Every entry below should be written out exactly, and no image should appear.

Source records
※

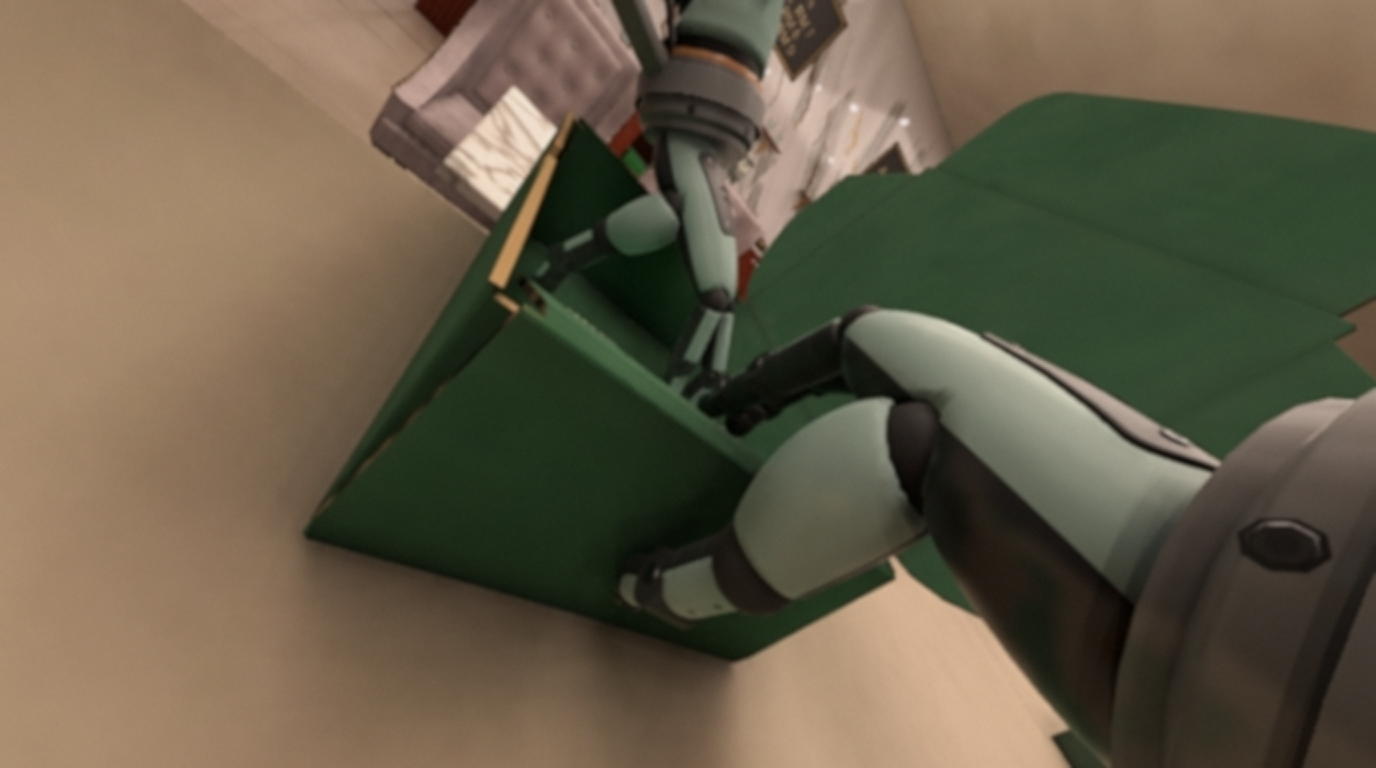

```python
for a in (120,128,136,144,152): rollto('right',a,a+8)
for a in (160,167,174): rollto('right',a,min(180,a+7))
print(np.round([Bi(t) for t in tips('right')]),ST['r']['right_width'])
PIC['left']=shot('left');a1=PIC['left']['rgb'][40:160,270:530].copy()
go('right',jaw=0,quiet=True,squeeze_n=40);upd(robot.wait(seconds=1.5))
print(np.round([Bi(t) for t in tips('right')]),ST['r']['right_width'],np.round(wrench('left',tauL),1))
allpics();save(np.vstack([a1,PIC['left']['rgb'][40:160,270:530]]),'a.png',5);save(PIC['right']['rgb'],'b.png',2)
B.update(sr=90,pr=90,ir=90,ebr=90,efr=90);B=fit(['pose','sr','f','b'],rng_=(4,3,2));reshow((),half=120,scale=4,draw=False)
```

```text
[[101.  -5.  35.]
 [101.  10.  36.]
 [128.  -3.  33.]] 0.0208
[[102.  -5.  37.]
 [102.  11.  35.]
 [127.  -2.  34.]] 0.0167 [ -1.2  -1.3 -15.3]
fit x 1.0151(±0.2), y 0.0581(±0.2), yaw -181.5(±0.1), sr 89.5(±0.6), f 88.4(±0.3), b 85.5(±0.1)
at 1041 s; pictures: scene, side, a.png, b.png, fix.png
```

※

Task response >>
```python
for a in (120,128,136,144,152): rollto('right',a,a+8)
for a in (160,167,174): rollto('right',a,min(180,a+7))
print(np.round([Bi(t) for t in tips('right')]),ST['r']['right_width'])
PIC['left']=shot('left');a1=PIC['left']['rgb'][40:160,270:530].copy()
go('right',jaw=0,quiet=True,squeeze_n=40);upd(robot.wait(seconds=1.5))
print(np.round([Bi(t) for t in tips('right')]),ST['r']['right_width'],np.round(wrench('left',tauL),1))
allpics();save(np.vstack([a1,PIC['left']['rgb'][40:160,270:530]]),'a.png',5);save(PIC['right']['rgb'],'b.png',2)
B.update(sr=90,pr=90,ir=90,ebr=90,efr=90);B=fit(['pose','sr','f','b'],rng_=(4,3,2));reshow((),half=120,scale=4,draw=False)
```

```text
[[101.  -5.  35.]
 [101.  10.  36.]
 [128.  -3.  33.]] 0.0208
[[102.  -5.  37.]
 [102.  11.  35.]
 [127.  -2.  34.]] 0.0167 [ -1.2  -1.3 -15.3]
fit x 1.0151(±0.2), y 0.0581(±0.2), yaw -181.5(±0.1), sr 89.5(±0.6), f 88.4(±0.3), b 85.5(±0.1)
at 1041 s; pictures: scene, side, a.png, b.png, fix.png
```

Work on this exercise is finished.